TALLAHASSEE — Concealed guns at Tampa Bay Buccaneers games, local bars and even voting booths could be commonplace under a sweeping measure introduced this week in the Florida Legislature.
With the recent, tragic history of the Pulse nightclub massacre last June in Orlando and the Fort Lauderdale airport shooting last month, two conservative Republican lawmakers want to do away with all of Florida's "gun-free zones" — 15 locations in state law where concealed weapons are currently prohibited.
Sen. Dennis Baxley of Ocala and Rep. Don Hahnfeldt of the Villages have proposed eliminating all state-imposed restrictions on where Florida's concealed weapons permit holders can carry their guns — with the goal of allowing businesses, institutions and people to have greater control over their own protection, Hahnfeldt said.
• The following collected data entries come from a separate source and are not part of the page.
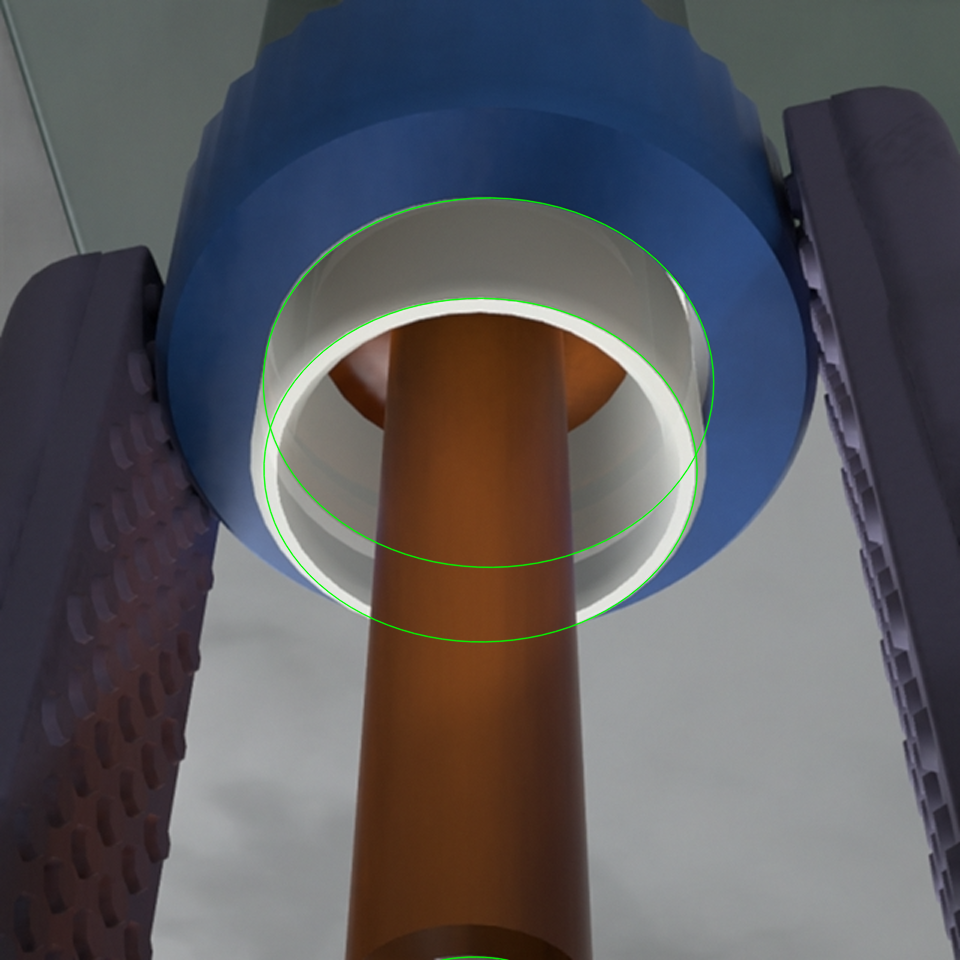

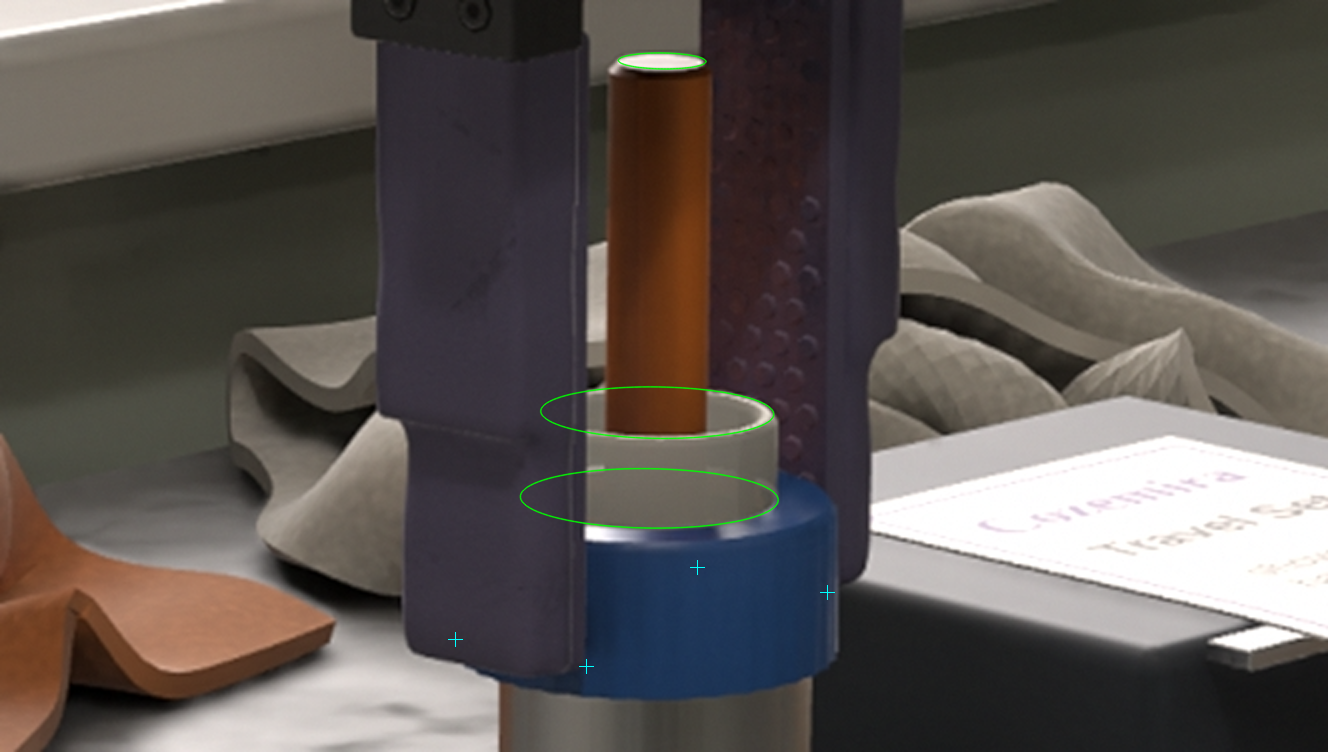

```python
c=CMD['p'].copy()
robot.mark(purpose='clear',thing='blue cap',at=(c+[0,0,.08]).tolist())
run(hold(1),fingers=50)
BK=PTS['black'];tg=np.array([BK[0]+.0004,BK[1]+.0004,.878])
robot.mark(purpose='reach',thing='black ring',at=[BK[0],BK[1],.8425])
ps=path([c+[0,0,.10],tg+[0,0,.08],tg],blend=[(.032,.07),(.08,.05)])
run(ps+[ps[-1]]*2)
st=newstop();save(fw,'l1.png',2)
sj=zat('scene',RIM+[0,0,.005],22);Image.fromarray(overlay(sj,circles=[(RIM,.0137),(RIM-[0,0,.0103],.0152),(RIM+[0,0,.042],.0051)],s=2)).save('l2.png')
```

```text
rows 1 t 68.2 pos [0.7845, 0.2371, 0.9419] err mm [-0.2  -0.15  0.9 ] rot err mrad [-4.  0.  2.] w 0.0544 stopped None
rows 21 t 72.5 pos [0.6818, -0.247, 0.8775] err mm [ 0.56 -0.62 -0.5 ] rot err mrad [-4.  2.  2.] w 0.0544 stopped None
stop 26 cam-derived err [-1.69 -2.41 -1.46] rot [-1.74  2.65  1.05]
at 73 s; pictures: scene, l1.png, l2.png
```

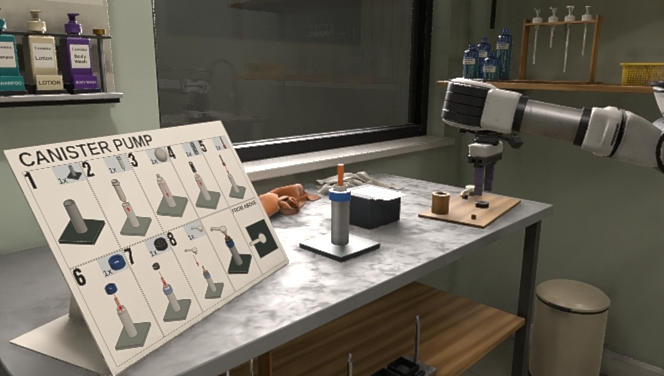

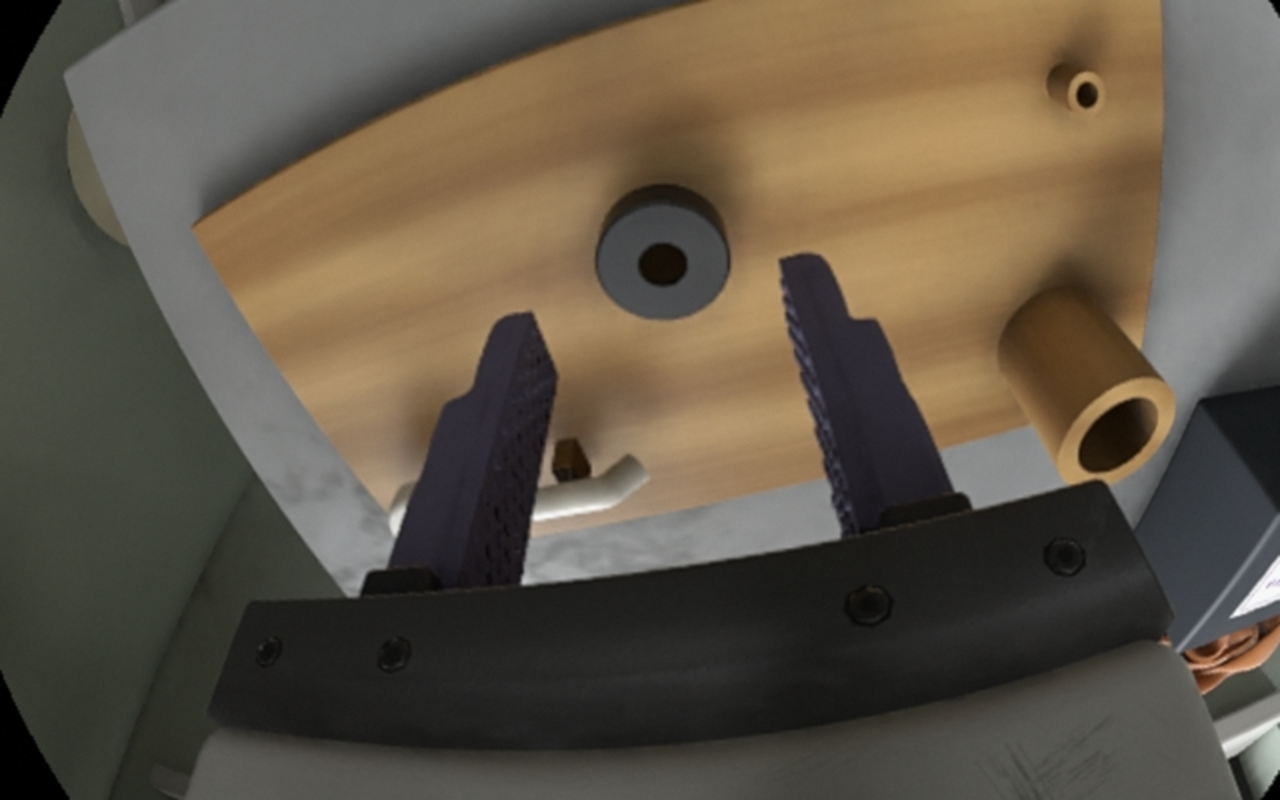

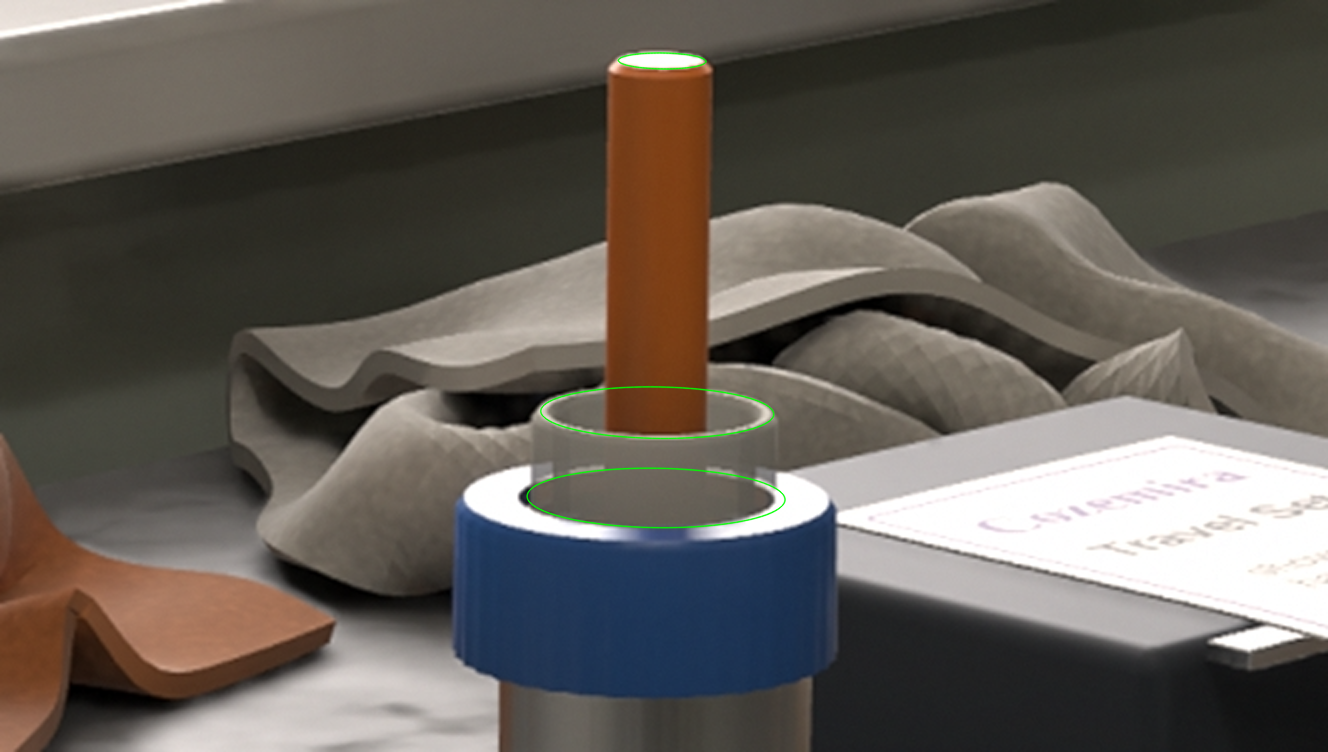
If the proposal (SB 908 and HB 803) became law, that would mean concealed guns could be carried places they aren't allowed now — at Florida's 15 seaports and in police, sheriff and highway patrol stations; jails and prisons; courthouses; airport passenger terminals; polling places; government and legislative meetings; public K-12 schools; public college and university campuses; school, college and professional athletic events; career centers; and bars and other establishments that serve alcohol.
Hahnfeldt said the only location restrictions that would remain intact would be those imposed by federal law, which the state cannot control. Private property owners could still choose to prohibit concealed guns.
More than 1.7 million people have concealed weapons permits in Florida, the most of any state.
Baxley said the measure "tests the appetite for legislators to eliminate the illusion called gun-free zones."
The legislation drew swift rebuke from the Florida Coalition to Prevent Gun Violence — more than 120 local, state and national groups that banded together after the Pulse shooting.
"These gun-happy legislators have gone too far. They are endangering the public, not protecting it," Patti Brigham, coalition co-chair and vice president of the League of Women Voters of Florida, said in a statement.
It's not clear whether Baxley's and Hahnfeldt's proposal will be considered in the legislative session that begins March 7.